Beestenboel: kokkels al populair als voedsel in de prehistorie

© Getty Images
Dirk Draulans
Dirk Draulans Bioloog en redacteur bij Knack.

De sterk geribbelde kokkel is de meest gevonden schelp op onze stranden. Maar het gaat vooral om fossiele dieren.

In barre weersomstandigheden telden zo’n vierhonderd vrijwilligers op 17 maart iets meer dan 30.000 schelpen op onze stranden. Een mooi voorbeeld van burgerwetenschap: vrijwilligers inschakelen om snel iets te doen waarmee wetenschappers anders maanden bezig zouden zijn. Met iets meer dan 7000 exemplaren was de kokkel de meest gevonden schelp. Dat de organisatoren hun wereld kennen, blijkt uit hun keuze van de kokkel als symbool voor hun eerste Grote Schelpenteldag.

In het bericht over de resultaten benadrukte het Vlaams Instituut voor de Zee (VLIZ) wel dat de meeste kokkels op onze stranden fossiele schelpen zijn, die aanspoelen nadat stormen of hevige stromingen ze hebben losgewoeld uit het zand in de zeebodem waarin ze begraven lagen. Kokkels zijn namelijk diertjes die eerder in wadachtige vlaktes leven dan in de smalle strandzones voor onze kust. Ze zeggen meer over ons voorhistorische kustlandschap dan over dat van nu. Vooral na een grote ijstijd zouden wij periodes met echte wadden voor onze kust gekend hebben.
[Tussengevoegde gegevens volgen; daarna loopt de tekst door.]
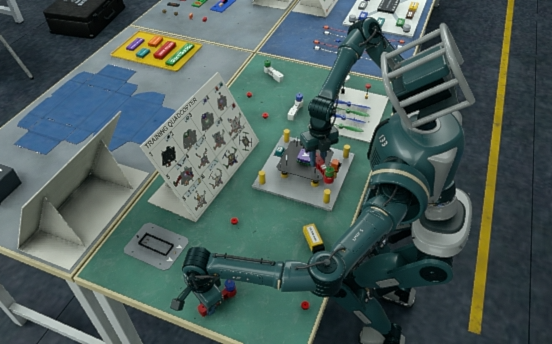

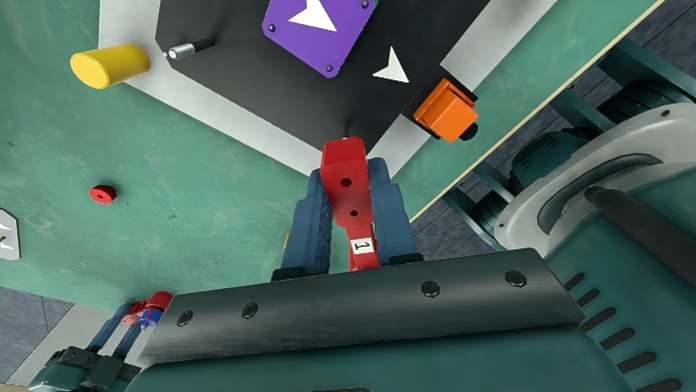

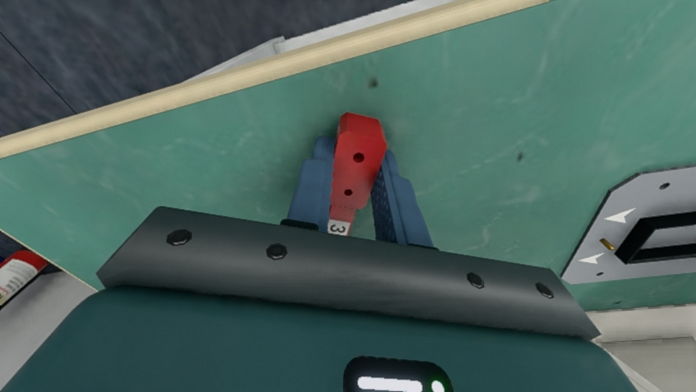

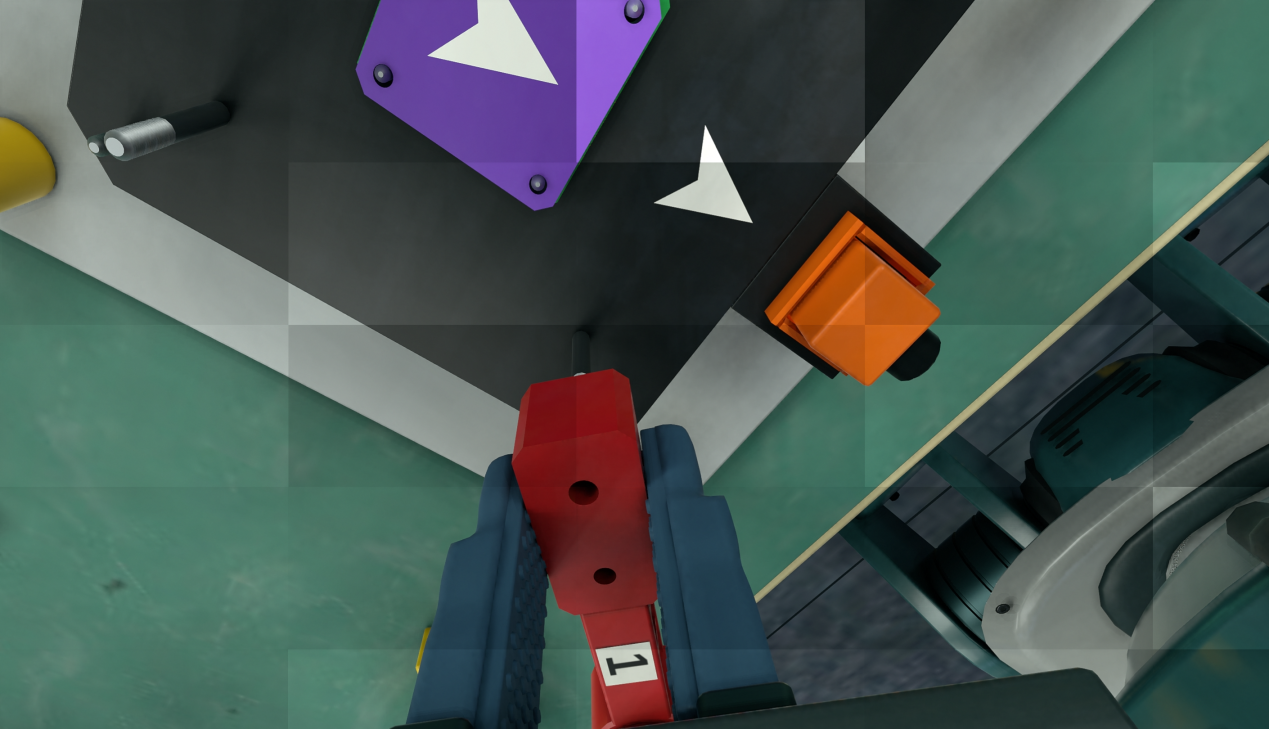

Kokkels zeggen meer over onze voorhistorische kustlandschap dan over dat van nu

De kleur van een schelp verraadt zijn historische status. Levende kokkels zijn eerder wit tot lichtbruingrijs gekleurd, fossiele kokkels grijsblauw tot oranjebruin. De kokkelschelp is lichtjes hartvormig, met ruwe ribbels. Gemiddeld zijn er zo’n 25 ribbels per schelp. Het aantal hangt af van het zoutgehalte in het water: hoe hoger dat is, hoe meer ribbels. Daar is zelfs een wiskundige formule uit afgeleid, die gebruikt wordt om – aan de hand van het aantal kokkelribbels voor een bepaalde geologische periode – het gemiddelde zoutgehalte van het water te berekenen. De geschiedenis van de kokkel in onze regio gaat terug tot wat geologen het vroege pleistoceen noemen – dat is alles tussen 2,6 en 1 miljoen jaar geleden.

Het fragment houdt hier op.